Ensuite il rappelle rappelle que l'acheteur doit choisir offre économiquement la plus avantageuse en se fondant sur des critères liés à l'objet du marché ou à ses conditions d'exécution et définis avec suffisamment de précision pour ne pas laisser une marge de choix indéterminée. Ceci résulte du I de l'article 53 du code des marchés publics (repris à l'article L2152-7 du code de la commande publique) disposant qu'il "appartient au pouvoir adjudicateur de déterminer l'offre économiquement la plus avantageuse en se fondant sur des critères permettant d'apprécier la performance globale des offres au regard de ses besoins. Ces critères doivent être liés à l'objet du marché ou à ses conditions d'exécution, être définis avec suffisamment de précision pour ne pas laisser une marge de choix indéterminée et ne pas créer de rupture d'égalité entre les candidats. Le pouvoir adjudicateur détermine librement la pondération des critères de choix des offres. Toutefois, il ne peut légalement retenir une pondération, en particulier pour le critère du prix ou du coût, qui ne permettrait manifestement pas, eu égard aux caractéristiques du marché, de retenir l'offre économiquement la plus avantageuse".
En ce qui concerne le choix et la pondération des critères (CE, 28 avril 2006, 280197, Commune de Toulouse (Le prix ne peut être le seul critère d'attribution d'un marché. D'autre part, un critère, s'il peut être retenu eu égard à l'objet du marché, s'il occupe une place prépondérante, doit être explicité au niveau des attentes de la personne publique).
Un arrêt de la CJCE indiquait aussi que " ... les pouvoirs adjudicateurs sont libres non seulement de choisir les critères d'attribution du marché mais également de déterminer la pondération de ceux-ci, pour autant qu'elle permette une évaluation synthétique des critères retenus afin d'identifier l'offre économiquement la plus avantageuse." (CJCE, 4 décembre 2003, ENV AG et Wienstrom GmbH contre Républik Osterreich, Aff. C-448/01).
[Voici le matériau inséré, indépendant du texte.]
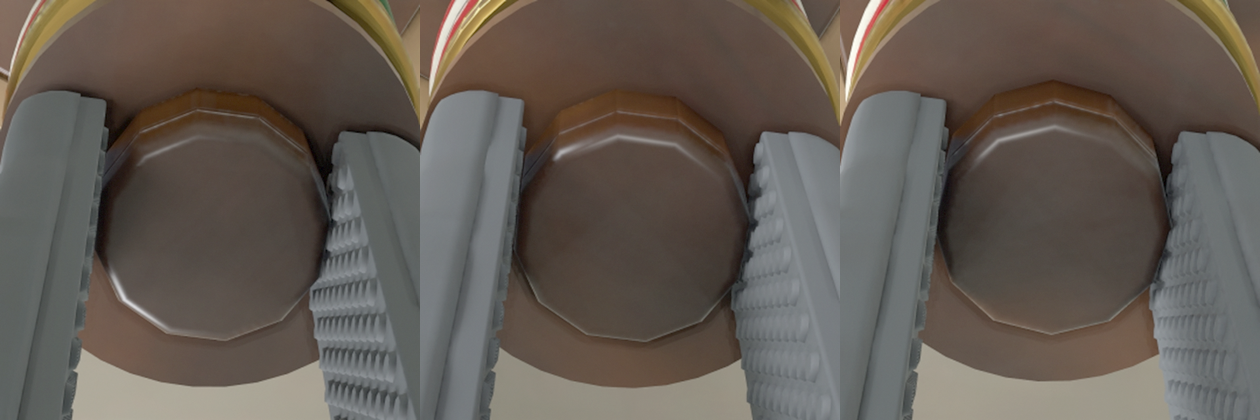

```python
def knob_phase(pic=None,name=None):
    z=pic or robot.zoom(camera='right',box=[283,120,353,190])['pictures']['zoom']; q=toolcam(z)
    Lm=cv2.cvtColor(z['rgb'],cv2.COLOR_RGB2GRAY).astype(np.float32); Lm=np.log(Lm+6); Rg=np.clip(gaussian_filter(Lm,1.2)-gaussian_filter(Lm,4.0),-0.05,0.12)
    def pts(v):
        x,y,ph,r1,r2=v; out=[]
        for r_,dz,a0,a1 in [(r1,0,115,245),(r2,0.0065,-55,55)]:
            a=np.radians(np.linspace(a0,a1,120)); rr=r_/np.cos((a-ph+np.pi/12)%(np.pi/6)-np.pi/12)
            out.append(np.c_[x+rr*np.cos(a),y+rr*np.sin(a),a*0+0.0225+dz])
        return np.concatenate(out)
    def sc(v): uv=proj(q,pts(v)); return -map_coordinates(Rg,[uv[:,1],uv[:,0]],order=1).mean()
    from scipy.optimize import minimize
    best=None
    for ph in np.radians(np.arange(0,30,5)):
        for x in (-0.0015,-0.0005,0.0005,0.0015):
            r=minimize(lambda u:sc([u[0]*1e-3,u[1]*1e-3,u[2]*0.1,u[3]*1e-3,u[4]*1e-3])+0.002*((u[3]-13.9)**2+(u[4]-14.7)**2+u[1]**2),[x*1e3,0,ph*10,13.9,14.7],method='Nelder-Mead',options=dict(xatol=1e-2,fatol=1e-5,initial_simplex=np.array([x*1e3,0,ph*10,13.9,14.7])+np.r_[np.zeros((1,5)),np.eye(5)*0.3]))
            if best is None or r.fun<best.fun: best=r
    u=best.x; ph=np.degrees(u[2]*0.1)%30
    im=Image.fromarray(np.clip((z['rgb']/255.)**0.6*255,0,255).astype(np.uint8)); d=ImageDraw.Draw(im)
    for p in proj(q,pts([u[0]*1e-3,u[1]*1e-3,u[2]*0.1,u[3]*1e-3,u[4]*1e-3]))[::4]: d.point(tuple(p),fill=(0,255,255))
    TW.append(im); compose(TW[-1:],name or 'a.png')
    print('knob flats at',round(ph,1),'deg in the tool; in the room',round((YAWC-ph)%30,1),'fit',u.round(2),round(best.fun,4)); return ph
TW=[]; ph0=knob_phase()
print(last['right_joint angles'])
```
Dans le cas d'espèce, alors même que le marché passé en procédure adaptée n'était soumis qu'à obligation de hiérarchisation des critères d'attribution, l'acheteur avait procédé à la pondération des critères. Le règlement de la consultation prévoyait un critère de valeur technique pondéré à 90 % et d'un critère de prix pondéré à 10 %.
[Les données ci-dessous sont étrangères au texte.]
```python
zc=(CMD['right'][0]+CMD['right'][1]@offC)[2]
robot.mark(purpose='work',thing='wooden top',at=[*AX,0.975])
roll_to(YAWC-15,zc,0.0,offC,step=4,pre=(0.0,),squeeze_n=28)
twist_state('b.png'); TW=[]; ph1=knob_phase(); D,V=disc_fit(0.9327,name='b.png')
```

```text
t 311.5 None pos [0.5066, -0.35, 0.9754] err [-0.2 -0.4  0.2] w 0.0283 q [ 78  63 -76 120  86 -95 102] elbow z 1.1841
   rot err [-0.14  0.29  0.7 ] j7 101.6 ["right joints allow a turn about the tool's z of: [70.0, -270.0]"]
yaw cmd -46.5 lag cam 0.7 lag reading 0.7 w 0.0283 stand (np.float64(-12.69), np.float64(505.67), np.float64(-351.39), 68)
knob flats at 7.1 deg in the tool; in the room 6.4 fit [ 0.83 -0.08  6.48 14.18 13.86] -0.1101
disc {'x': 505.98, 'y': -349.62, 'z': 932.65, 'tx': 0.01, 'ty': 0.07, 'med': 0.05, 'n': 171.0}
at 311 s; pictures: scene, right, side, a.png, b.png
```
L'arrêt de la cour administrative d'appel de Nantes avait jugé qu'une telle pondération était irrégulière car "particulièrement disproportionnée", et que le ministre de la défense n'en établissait pas la nécessité et qu'elle conduisait à "neutraliser manifestement" le critère du prix.
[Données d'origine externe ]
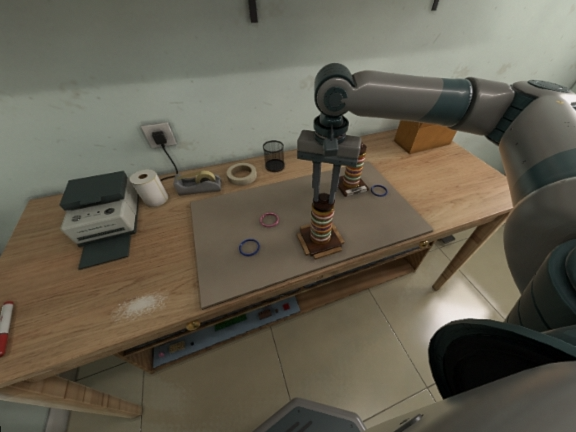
Le Conseil d'Etat juge annule l'arrêt de la CAA Nantes, 29 mars 2019, n° 17NT01869 pour erreur de droit, admettant ainsi le niveau de pondération retenu ici par l'acheteur.
Texte
MAJ 20/06/20 - Source legifrance
Jurisprudence
CAA Nantes, 29 mars 2019, n° 17NT01869, Société Erics Associés et société Altaris c/ Ministère de la défense (Pondération des critères disproportionnée. Un critère technique de 90 % de la note neutralise un critère financier de 10 % s’il n’est pas nécessaire au regard de l’objet du marché. Une telle pondération des critères est de nature à ce que l’offre économiquement la plus avantageuse ne soit pas choisie. Méconnaissance des règles de la concurrence et le principe d’égalité entre les candidats. Marché de prestations de formation professionnelle).